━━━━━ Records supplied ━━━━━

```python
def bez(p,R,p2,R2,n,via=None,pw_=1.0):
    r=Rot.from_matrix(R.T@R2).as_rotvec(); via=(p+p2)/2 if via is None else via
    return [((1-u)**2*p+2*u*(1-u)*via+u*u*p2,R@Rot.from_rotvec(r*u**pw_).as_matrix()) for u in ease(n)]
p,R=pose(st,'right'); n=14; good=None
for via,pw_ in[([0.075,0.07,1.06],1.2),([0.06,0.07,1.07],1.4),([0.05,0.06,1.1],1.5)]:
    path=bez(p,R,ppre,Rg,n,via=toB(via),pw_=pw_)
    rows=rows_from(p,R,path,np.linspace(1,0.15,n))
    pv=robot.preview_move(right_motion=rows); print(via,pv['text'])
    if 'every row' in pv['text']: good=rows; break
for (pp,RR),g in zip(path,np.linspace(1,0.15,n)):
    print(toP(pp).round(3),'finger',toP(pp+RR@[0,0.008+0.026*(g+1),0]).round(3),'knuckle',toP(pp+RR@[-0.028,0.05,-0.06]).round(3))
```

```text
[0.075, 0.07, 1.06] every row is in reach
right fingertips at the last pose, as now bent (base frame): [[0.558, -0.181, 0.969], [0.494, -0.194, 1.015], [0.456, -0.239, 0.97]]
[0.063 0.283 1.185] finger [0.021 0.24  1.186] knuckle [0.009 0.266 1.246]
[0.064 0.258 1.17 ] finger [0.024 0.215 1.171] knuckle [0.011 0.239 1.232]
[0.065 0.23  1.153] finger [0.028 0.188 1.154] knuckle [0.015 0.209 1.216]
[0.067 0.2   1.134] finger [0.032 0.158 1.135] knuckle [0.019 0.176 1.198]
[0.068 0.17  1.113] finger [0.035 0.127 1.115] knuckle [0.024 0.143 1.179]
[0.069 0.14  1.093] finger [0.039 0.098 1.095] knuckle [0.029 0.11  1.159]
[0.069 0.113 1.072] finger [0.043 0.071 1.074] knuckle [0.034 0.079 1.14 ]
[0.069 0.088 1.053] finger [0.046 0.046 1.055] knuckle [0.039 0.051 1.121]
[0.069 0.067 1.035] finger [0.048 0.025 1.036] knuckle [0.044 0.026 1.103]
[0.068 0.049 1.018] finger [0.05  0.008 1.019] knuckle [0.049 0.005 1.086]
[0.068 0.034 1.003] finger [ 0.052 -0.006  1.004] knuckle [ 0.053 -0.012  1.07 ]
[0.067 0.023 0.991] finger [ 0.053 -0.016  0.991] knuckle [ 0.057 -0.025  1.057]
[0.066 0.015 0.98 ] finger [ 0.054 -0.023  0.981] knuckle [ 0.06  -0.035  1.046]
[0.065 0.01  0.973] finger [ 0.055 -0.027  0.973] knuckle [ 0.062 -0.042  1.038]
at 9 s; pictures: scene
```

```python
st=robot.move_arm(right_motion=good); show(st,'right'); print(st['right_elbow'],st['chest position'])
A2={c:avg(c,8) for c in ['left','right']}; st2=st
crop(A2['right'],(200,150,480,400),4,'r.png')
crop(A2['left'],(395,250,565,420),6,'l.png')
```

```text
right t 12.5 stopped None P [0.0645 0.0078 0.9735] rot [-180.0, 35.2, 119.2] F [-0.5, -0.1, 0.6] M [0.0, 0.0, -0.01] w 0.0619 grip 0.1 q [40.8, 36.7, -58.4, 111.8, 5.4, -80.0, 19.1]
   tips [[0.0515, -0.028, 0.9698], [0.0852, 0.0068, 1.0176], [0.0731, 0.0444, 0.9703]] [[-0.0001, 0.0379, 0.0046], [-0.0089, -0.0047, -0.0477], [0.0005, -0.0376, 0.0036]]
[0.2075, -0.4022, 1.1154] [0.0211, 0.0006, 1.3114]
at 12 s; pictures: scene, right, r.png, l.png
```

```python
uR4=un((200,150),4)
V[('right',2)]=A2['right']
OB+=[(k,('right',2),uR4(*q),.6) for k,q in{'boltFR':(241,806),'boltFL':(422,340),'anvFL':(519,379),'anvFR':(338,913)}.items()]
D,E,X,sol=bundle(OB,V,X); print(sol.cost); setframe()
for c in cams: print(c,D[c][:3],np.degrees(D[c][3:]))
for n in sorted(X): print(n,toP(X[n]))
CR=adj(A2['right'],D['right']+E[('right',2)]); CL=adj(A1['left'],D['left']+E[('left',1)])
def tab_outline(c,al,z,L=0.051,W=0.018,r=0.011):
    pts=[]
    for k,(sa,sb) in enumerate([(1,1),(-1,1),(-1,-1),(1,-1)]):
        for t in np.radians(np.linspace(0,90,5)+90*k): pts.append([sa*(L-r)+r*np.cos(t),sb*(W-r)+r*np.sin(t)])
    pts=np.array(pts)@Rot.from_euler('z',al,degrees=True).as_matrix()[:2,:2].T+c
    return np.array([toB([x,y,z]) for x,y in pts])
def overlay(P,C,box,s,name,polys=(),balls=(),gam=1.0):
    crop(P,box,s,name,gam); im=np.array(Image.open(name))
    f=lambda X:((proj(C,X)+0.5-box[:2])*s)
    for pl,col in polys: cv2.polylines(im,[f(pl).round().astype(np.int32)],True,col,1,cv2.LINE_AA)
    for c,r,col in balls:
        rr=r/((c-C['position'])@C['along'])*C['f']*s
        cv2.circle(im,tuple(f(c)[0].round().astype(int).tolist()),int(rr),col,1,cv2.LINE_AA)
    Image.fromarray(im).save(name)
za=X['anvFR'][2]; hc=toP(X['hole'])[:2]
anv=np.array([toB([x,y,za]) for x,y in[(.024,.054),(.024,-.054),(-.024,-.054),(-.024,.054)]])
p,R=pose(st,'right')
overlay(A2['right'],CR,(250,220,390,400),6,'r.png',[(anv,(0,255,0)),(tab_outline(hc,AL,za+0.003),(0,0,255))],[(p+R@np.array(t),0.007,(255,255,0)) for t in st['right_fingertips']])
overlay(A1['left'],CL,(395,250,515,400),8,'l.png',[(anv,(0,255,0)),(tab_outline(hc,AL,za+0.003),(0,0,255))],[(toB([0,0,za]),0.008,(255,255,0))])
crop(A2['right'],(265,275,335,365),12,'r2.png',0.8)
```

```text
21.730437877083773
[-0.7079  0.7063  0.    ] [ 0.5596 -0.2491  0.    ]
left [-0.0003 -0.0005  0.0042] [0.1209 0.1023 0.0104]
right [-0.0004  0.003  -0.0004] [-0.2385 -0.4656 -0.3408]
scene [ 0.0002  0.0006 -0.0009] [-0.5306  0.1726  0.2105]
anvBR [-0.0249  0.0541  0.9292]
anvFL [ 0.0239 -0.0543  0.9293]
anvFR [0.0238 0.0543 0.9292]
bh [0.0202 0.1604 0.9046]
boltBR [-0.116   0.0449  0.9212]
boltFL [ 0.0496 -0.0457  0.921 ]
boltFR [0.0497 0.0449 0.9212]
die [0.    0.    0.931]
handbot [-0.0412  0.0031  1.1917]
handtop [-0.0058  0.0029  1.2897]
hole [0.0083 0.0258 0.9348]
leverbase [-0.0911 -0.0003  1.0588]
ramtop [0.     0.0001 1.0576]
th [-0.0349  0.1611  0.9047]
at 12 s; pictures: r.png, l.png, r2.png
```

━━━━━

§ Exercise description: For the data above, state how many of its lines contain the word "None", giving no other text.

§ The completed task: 4